Keje would never have known that much if
Walker
hadn’t come. They’d already done so much for his people, from that first time they helped save his ship until now. If it hadn’t been for their timely appearance, the People might already have been scattered again. Keje would certainly be dead. Far from being a party to the evil that descended upon them, Keje believed the Amer-i-caans were a gift: deliverers sent to aid them in this terrible time. That was all very well as far as the People were concerned, but it was terribly unfair to the deliverers. Whatever force for evident good had sent them to this place, its dark counterpart balanced that act by sending
Amagi
to their enemies. Fleetingly, he wished he were facing this battle beside his friend in
Walker
’s pilothouse, underneath that great colorful flag. Keje knew he was where he needed to be, however.
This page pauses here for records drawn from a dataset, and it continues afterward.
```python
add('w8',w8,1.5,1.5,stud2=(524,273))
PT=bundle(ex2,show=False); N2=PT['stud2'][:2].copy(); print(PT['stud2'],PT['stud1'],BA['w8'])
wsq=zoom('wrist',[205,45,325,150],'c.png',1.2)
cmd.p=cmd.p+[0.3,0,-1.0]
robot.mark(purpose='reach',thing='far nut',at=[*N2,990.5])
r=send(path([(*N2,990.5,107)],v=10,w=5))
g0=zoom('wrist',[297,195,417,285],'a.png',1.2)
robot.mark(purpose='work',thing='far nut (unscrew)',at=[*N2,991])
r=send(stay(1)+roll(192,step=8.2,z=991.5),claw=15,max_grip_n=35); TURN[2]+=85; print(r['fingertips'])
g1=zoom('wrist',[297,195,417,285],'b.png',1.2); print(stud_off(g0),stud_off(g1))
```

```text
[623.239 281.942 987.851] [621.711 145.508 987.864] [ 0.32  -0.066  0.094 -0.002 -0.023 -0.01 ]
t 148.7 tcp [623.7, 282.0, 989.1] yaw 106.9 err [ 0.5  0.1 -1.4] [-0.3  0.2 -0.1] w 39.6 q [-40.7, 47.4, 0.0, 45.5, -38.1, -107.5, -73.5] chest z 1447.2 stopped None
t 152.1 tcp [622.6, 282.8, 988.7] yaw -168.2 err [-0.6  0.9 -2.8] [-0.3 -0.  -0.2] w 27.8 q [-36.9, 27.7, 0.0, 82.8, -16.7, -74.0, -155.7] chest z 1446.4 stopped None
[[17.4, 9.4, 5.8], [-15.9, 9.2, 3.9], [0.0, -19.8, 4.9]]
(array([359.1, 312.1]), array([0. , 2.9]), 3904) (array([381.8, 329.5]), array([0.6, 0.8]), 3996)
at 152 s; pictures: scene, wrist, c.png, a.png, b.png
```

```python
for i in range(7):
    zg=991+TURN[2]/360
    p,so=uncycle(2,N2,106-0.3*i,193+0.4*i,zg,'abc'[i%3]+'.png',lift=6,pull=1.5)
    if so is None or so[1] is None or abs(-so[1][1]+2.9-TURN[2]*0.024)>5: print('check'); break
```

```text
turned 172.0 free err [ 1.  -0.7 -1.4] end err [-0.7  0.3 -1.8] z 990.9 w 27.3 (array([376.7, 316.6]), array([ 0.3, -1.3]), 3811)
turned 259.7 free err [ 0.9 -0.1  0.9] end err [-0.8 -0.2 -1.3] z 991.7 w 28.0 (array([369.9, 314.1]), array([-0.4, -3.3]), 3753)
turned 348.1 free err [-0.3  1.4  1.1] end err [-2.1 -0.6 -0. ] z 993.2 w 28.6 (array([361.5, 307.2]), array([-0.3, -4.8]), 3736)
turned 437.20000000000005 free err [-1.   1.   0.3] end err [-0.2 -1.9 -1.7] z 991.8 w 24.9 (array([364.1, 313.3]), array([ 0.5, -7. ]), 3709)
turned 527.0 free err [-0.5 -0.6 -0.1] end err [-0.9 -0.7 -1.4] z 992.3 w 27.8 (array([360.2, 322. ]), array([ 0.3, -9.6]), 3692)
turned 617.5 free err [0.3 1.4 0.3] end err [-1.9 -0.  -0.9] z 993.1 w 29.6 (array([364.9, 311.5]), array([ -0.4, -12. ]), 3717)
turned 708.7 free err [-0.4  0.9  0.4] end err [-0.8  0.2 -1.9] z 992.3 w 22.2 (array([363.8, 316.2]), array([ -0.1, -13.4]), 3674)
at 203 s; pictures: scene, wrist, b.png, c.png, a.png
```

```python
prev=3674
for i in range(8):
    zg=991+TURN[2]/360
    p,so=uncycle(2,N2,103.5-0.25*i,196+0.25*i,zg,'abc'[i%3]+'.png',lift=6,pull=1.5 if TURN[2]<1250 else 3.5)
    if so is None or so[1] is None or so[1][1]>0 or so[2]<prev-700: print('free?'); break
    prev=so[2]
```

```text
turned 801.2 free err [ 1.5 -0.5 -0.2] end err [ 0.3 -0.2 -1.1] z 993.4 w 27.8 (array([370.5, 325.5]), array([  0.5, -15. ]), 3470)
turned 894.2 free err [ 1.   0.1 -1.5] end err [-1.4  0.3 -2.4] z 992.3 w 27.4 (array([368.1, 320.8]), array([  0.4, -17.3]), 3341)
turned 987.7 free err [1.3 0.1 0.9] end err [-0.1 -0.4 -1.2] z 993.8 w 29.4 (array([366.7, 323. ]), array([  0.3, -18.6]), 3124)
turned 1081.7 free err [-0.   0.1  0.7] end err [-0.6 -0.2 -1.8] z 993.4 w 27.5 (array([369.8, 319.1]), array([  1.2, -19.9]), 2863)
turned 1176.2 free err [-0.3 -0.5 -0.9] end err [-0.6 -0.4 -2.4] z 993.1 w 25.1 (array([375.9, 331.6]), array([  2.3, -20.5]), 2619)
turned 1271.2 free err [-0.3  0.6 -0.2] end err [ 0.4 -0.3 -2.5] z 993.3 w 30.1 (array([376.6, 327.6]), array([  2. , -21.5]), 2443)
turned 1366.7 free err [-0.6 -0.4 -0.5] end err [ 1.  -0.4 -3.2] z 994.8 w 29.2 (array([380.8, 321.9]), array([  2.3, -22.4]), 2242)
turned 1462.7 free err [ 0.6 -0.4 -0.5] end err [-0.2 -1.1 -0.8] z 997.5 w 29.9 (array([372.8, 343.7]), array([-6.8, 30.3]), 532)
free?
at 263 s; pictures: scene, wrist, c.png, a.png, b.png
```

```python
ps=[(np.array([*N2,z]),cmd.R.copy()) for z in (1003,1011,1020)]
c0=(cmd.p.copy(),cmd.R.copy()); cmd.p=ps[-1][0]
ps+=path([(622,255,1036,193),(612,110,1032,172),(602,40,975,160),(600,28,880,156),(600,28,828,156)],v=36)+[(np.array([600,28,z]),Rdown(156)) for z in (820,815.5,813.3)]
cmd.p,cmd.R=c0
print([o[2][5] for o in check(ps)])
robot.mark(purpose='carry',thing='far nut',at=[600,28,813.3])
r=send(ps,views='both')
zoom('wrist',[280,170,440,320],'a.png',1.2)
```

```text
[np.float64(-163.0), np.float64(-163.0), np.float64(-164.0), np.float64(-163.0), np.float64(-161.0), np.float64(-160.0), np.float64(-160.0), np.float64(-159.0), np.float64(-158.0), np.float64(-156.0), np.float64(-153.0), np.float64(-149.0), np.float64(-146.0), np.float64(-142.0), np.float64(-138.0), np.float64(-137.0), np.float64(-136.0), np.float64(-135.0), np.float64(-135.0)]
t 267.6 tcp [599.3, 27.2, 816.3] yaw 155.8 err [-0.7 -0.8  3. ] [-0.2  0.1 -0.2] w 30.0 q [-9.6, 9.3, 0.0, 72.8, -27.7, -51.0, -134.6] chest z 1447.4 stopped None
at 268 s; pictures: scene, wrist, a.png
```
His duty to his people—his family—dictated that he make this fight here, upon his precious Home.

He felt a presence behind him and turned. There stood his daughter, Selass, holding forth his polished armor. He already wore his finest embroidered jerkin and his old, heavy-bladed scota at his side. Reaching for the armor, he saw that the fur around Selass’s eyes was matted with tears, and for the first time in so very long he saw the true face of his daughter once more. Gone was the rebellious arrogance and air of condescension she’d so carefully honed. In its place there remained only a sad, wistful softness. He knew of her friendship with San-draa Tucker, and her dutiful attempts to help the tragic, tormented Saak-Fas come to terms with his ordeal. He also knew of her hopeless love for Chack, the one she’d once spurned. Now she’d lost them both. Saak-Fas had gone to
Mahan
. By all accounts he performed his duty, but Jim Ellis told him that he rarely spoke. Chack had earned distinction and the favor of an exotic foreign queen. The only things Selass had left were her Home and her father, and she stood on the brink of losing them as well. Keje’s heart shattered within him, and he took his daughter in his arms.